L’imprenditore Sergio Orsi, fratello di Michele, ucciso dalla camorra, in passato affiliato del clan dei Casalesi ed ora collaboratore di giustizia, ha dichiarato di aver consegnato, attraverso un intermediario, 25mila euro all’ex senatore del Pd Lorenzo Diana, per ottenere “una copertura istituzionale” garantita dal fatto che il parlamentare era “il soggetto politico di riferimento sul fronte antimafia”.

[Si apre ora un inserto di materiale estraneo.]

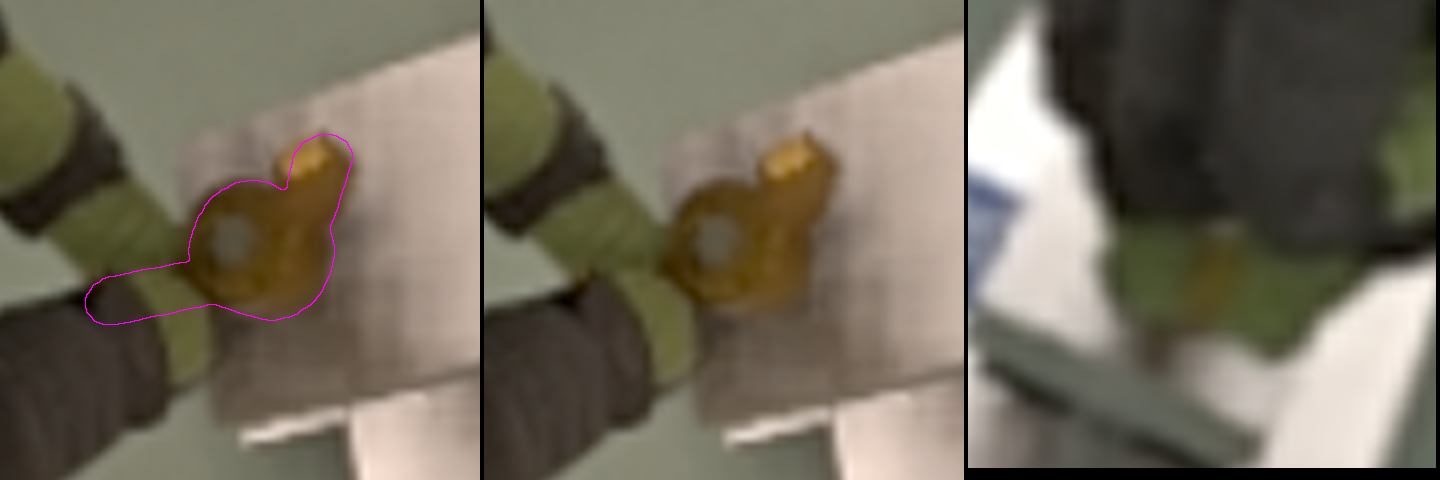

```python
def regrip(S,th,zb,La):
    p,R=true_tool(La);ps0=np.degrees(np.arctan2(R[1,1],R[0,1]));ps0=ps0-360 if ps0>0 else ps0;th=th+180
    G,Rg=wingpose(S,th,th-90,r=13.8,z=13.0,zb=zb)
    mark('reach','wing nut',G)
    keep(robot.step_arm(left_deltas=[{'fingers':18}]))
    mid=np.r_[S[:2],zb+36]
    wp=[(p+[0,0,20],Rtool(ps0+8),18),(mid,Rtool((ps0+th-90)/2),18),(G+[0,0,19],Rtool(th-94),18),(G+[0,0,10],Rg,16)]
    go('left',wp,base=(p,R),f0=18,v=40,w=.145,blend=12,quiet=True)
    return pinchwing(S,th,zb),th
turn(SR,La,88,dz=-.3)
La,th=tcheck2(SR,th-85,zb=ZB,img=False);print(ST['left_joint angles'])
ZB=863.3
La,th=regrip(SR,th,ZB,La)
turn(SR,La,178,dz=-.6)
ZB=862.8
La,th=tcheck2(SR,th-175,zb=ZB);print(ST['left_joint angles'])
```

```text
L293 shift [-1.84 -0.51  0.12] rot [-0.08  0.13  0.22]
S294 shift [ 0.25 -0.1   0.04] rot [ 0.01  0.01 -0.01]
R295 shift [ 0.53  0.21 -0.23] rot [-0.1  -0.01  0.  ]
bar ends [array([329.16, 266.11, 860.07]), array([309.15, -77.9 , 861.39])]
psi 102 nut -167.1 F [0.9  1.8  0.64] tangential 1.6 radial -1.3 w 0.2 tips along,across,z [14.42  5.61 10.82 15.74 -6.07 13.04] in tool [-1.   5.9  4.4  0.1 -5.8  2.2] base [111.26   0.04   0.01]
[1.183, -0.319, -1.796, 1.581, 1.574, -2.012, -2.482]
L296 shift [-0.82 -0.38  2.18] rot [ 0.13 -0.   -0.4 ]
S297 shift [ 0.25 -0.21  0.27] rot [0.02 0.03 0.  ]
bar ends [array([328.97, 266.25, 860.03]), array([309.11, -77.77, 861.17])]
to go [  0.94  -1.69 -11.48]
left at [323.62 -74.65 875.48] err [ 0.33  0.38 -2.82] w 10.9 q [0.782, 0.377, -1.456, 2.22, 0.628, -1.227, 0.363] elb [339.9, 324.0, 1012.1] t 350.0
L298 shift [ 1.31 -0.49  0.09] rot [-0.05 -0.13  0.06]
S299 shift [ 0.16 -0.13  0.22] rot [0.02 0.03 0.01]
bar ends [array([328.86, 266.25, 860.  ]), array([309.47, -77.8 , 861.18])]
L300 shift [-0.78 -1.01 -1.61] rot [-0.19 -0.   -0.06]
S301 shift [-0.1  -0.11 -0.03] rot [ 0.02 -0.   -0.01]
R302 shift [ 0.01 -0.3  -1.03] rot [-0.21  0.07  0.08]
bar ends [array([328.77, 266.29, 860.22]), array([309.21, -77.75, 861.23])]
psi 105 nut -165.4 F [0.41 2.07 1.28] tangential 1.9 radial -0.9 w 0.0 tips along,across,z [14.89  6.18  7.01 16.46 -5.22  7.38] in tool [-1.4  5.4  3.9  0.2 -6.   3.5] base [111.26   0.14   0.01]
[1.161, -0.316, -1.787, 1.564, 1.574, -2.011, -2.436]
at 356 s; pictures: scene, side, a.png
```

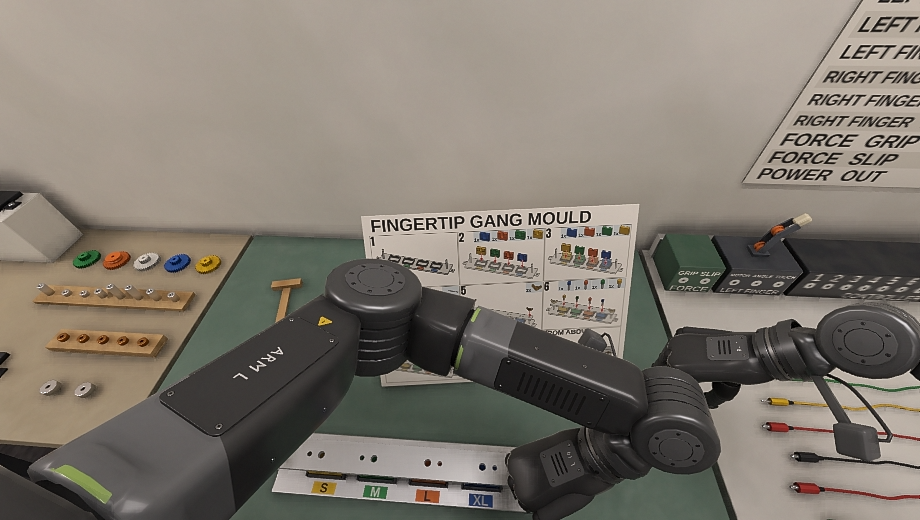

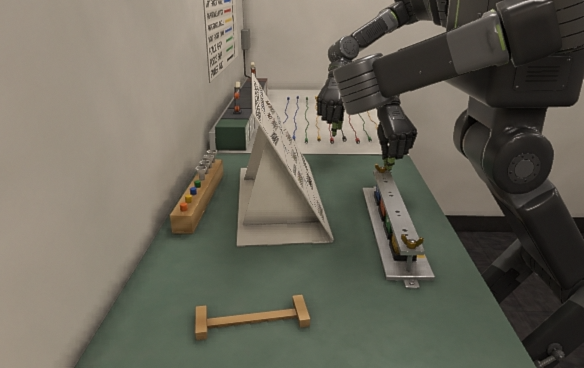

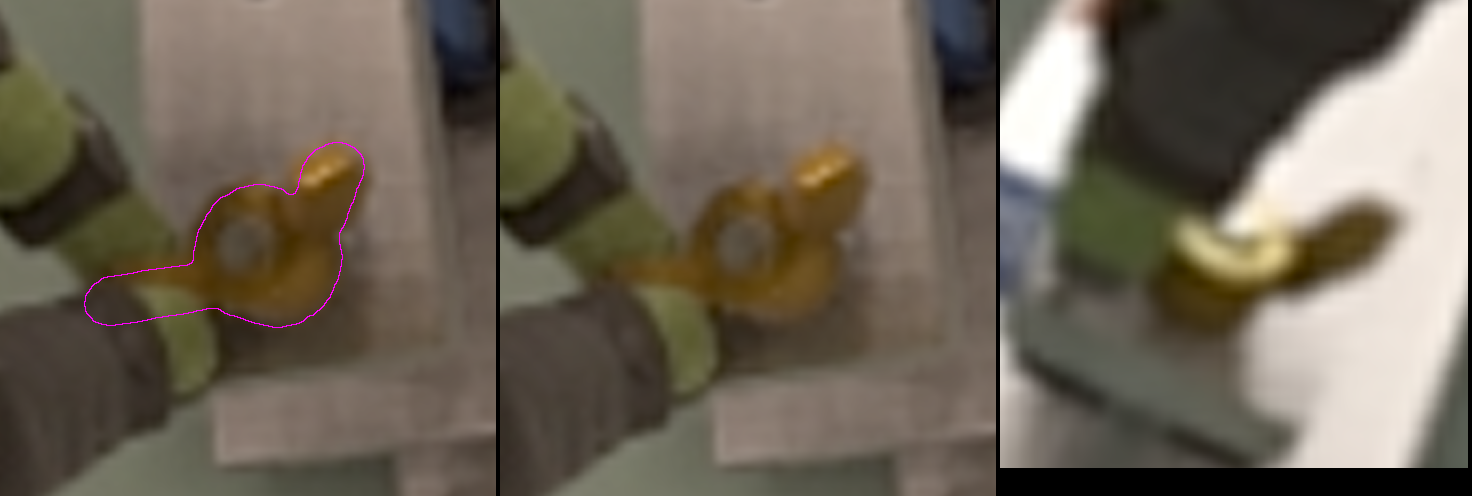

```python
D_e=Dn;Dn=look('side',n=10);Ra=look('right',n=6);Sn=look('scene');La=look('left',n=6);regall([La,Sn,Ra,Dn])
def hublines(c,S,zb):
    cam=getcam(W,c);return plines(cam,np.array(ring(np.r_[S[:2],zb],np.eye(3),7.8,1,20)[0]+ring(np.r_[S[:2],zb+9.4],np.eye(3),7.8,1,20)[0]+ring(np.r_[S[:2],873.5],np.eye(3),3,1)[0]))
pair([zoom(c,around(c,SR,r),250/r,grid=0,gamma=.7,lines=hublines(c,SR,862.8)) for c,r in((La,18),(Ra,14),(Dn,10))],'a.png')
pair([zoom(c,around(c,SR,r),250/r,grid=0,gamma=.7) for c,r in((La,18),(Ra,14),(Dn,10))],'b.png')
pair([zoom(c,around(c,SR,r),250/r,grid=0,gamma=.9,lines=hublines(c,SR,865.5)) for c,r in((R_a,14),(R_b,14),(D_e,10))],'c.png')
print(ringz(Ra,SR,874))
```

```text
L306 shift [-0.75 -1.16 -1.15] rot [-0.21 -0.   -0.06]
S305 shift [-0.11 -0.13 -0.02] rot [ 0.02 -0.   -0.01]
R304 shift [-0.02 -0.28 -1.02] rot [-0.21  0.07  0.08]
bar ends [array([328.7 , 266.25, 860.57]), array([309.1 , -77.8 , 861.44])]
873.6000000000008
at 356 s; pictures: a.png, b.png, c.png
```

Diana, che risulta indagato per concorso esterno in associazione mafiosa, ha replicato con queste parole: “Io ed il mio avvocato abbiamo completato il lavoro di preparazione della querela per calunnia a Sergio Orsi, l’uomo del clan casalese negli affari dei rifiuti, arrestato di nuovo a marzo scorso anche con accuse mie. Orsi ha dichiarato che trovandosi al bar, avrebbe chiesto ad un passante per caso di portarmi una bustarella per le elezioni regionali del 2005 in cambio di aiuto in prefettura per la certificazione antimafia. Come avrebbe potuto visto che si è dichiarato socio in affari di Cosentino, chiedere aiuto in prefettura a me, esponente di opposizione”.